So many core stories in that time, and so many of them continually looping back through my life. I conceived of this jaunt after having a powerful conversation with my friend P about where we develop the rifts of free-floating anxiety in the soft jelly of our brains, give it words that become the shorthand for every other fear we have. "Abandonment, invisibility, not being taken care of" -- all of these fears that we learned when we were kids to be hyper-vigilant for, and never learned how to let that flag down. Preemptive pushing at the walls in some futile attempt to avert -- which of course, paradoxically, just exhausts the people we love. An endless loop.

So I decided that visiting The Scene might free some of this. And in many ways -- it did. The fact that I couldn't "feel" the memory of place, or recognize the site of where I lived except as if from a dream or a novel -- this was really freeing. This was the building I lived in -- and while I could recognize it, I had the street number wrong all these years, and I didn't ... feel it. Certainly didn't have the sensations that I thought I might, the whimpering on my parents' bed while a babysitter tried uselessly to address my broken wrist by wrapping it in gauze. (Kind of shocked when I think about it, that my parents -- and other people's -- would go away for days to Poland, Czechoslovakia, Russia and leave us with 16 and 17 year olds who didn't have cars or any phones!)

It was a good thing to do, this trip, even if I didn't have any epic kinds of revelations. The dimness of the memories really shouted at me -- THESE STORIES DON'T HAVE TO BE THE DEFINING ONES! Which is, I guess, a revelation of sorts -- even if not all that poetic.

I think, though, more than this, the trip underlined for me that all of this rewriting, claiming desired self, living into what I want to live into -- is actually an ACTIVE process of rewriting. There are reminders, and milestones, and frames, and metaphors -- stories like "I went to germany because I don't want to keep reliving some of those 9 year old self stories anymore" -- and those are good things. But the insights and the frames don't change things unless you keep them active.
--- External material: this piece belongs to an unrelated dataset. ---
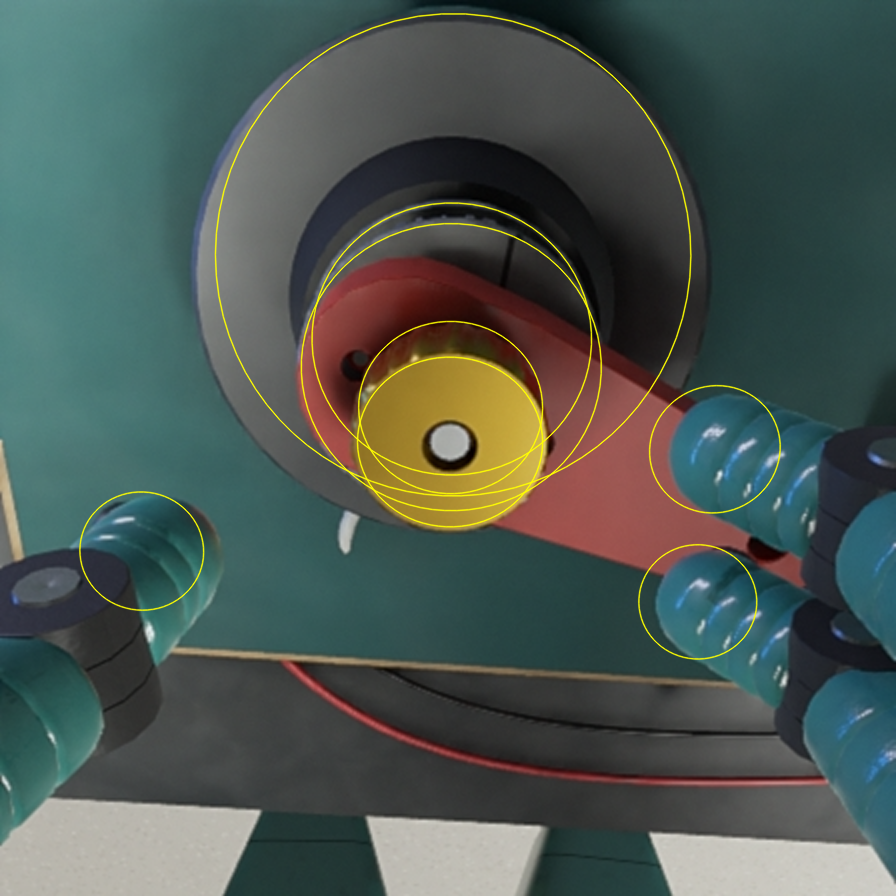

I had a crappy week last week, for a bunch of reasons -- a road trip with F that should have been kind of magical was instead ragged and tiring for both of us, partly because I let my old anxiety stories be completely foregrounded, couldn't pull forward some of the other ones I'm writing. The familiar misery that comes out of anxiety dominated, and then I looped into the kind of remorse that just keeps me fixated on the thing that upset me in the first place. Not a good pattern. No magic to the insight -- just recognition that there is always a need to keep writing, actively create. I was just talking about this with my younger sister S -- that growing up is a process of actively learning and stretching and making decisions -- that it's not, to borrow an image from Carolyn Knapp, like sticking a turkey in the oven and watching it emerge roasted without any more effort.
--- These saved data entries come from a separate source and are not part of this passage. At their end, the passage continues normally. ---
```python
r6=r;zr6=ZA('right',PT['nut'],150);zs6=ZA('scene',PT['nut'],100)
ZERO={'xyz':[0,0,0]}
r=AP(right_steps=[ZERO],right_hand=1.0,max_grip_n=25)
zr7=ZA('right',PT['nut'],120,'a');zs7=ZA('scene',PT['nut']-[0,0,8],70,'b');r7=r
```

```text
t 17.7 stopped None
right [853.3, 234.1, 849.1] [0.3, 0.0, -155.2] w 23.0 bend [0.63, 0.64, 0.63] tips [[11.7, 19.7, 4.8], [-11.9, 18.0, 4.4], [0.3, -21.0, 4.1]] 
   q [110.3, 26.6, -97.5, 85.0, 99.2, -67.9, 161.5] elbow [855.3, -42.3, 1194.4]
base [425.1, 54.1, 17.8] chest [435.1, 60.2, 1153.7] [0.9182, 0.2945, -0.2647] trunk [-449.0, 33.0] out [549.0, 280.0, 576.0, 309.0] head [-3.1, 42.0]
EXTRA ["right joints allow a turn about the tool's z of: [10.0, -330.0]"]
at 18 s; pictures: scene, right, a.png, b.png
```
When I step back, all of this travel IS about a new self I'm crafting, the baby steps toward living the kind of adventurous life that I've armchair-envied reading endless books about women riding their bicycles around the world solo for years. The Uganda trip is part of that -- there are some things that are kind of worrying about it (ranging from the obvious discomforts of travel in a land filled with car crashes and malaria to concern about making it productive for the work with the kids, to hoping that the history with the founder of the orphanage, who is no longer involved, doesn't lead to some Drama). But I'm also trying to grab at the adventure, trying to add a trip to Bwindi National Park to track gorillas, trying to not just go along for the ride.

I've been reading one of Jane Goodall's books about her work with chimpanzees in Tanzania, and I'm just blown away by her casual comments like "my blood became immune to the poison of the tsetse fly, and I no longer swelled up with every bite." So much "soldiering on" encompassed in that tiny statement. I take it to heart, and vow to keep trying to be that person who no longer swells up with every bite.

Those Europeans Know Something

Last xmas I was trying to find some german moisturizer that F's ex likes, as a little gift when I was going to her place just after xmas. I couldn't locate it online or anywhere in Toronto, but when I was in Germany last month, it was everywhere in every corner Apotheke. I bought her a body cream (as desired, apparently) and bought myself a face cream. And I am completely, utterly in love. I don't want to turn into a person who has to go to Europe to buy toiletries (my sister claims she has to go to Paris to buy bras and argentina to buy... I dunno, can't remember), but this is totally worth it. Silky, sinks in immediately, leaves my skin soft and seems to really address the redness that I always get at this time of year. I have become an Eubos Evangelist. I'm not proud, but there it is.

Thursday, October 16, 2008

Monday, October 13, 2008

ThanksKatsGiving

I was trying to explain to F this weekend about why thanksgiving is my favourite holiday -- and how I think many people I know feel this way. Canadian thanksgiving is about two things -- harvest and gratitude. There's no religious link (except, I guess, among the people for whom all gratitude has a spiritual element), and there are no gifts. And the second monday in October, when Canadians do thanksgiving, is always a gorgeous gorgeous weekend -- whether that gorgeousness is PerfectEarlyFall with crunching leaves and the waking tang of cool, or like this weekend, out of sync warmth and sun that reminds us of our weather at its best.

I had a good weekend, with quiet decompressing time with F (we can't fit our schedules together very well these days), and then dinner with my chosen family -- B and her smart funny lovely gf A (or Tank), and D&D, my most rooted friend (long-ago lover) and his partner. I made the best turkey I've ever made (dressing cooked separately, turkey stuffed with onions, garlic and herbs, rubbed with olive oil and more herbs, then covered in olive-oil soaked cheesecloth, basted liberally with chicken stock). And was really happy to have my people in my beautiful loft. None of them is much given to making Pronouncements about gratitude (mocking me gently for mine, more like it), but I think they were appreciative too.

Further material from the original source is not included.